Вот счастья-то. Теперь у Томаша на его белобрысой голове вырастет какая-то башня.
— Ромек! — прикрикнула я.
— Пусть строит, — сказал Томаш. — Не жалко.
Ромек обрадовался и снова пополз по моим ногам к деталькам.
— А насчёт того, что дальше ничего нет, — осторожно, чтобы не развалить конструктор, сказал Томаш. — Ты не права. Нужно действовать.
— Как? — хмыкнула я.
— Как-нибудь, — пожал плечами Томаш. — Подумаешь, браслеты. Ещё год назад их не было. Могут же они исчезнуть, как и появились.
Да, браслеты тогда появились на взрослых в один день, невесть откуда. Наверное, их можно было снять — щипцами там или как-то ещё. Только кто позволит?
Год, подумала я. Ровно год, как не стало моих родителей. В нормальном, человеческом понимании этого слова. Мама у меня не то, чтобы супер — но она была интересной. Да и когда просто-напросто есть мама — это уже хорошо. Мы могли с ней поговорить, могли гулять по улицам, играть с Ромеком. Я вздохнула.

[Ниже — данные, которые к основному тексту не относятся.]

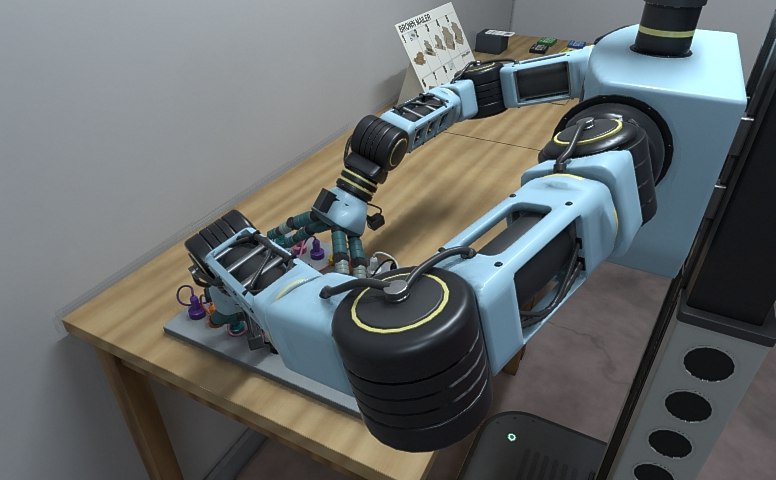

Целый год мы живём в системе централизованного воспитания. Кто-то, скорее всего, не у нас на земле, посчитал, что родители плохо справляются с воспитанием детей. И будто всех надо воспитывать одинаковыми методами в равных условиях. Откуда-то шли сигналы на браслеты наших родителей. Страшно глупые, нелепые приказания. Одно предложение — задание на установленное количество дней. «Дети не должны жить дома», два дня. И, как всегда — мамы действуют, а папам всё равно. Так уж устроена система. Через два дня мы первые с Ромеком пойдём домой, чтобы проверить — стоит ли туда возвращаться. То есть сначала пойду я. А если всё нормально, пойдёт Ромек. И только потом я сделаю по всем рассылку, чего им ждать. Мы вообще были на привилегированном положении, и всё потому, что наша мама такая продвинутая, со «сбитым» браслетом, работающим раньше времени.
Было не понятно, как получается так, что сообщения ей приходят раньше? Зато и мне было хорошо. Да, я больше всех рисковала, но мне и не приходилось дежурить — возиться с малявками, готовить на всех еду.
Во введённой системе централизованного воспитания ничего толкового не было. Наоборот — дети лишались родителей. Родители оставались нормальными людьми, но всё, что касалось детей, они как будто пропускали мимо ушей. Не замечали, не видели. Как будто нас не было, кроме тех случаев, когда надо было выполнить отправленное на браслет задание. Это был какой-то эксперимент. То ли над взрослыми, то ли над нами. Иногда мне думалось про совсем страшное.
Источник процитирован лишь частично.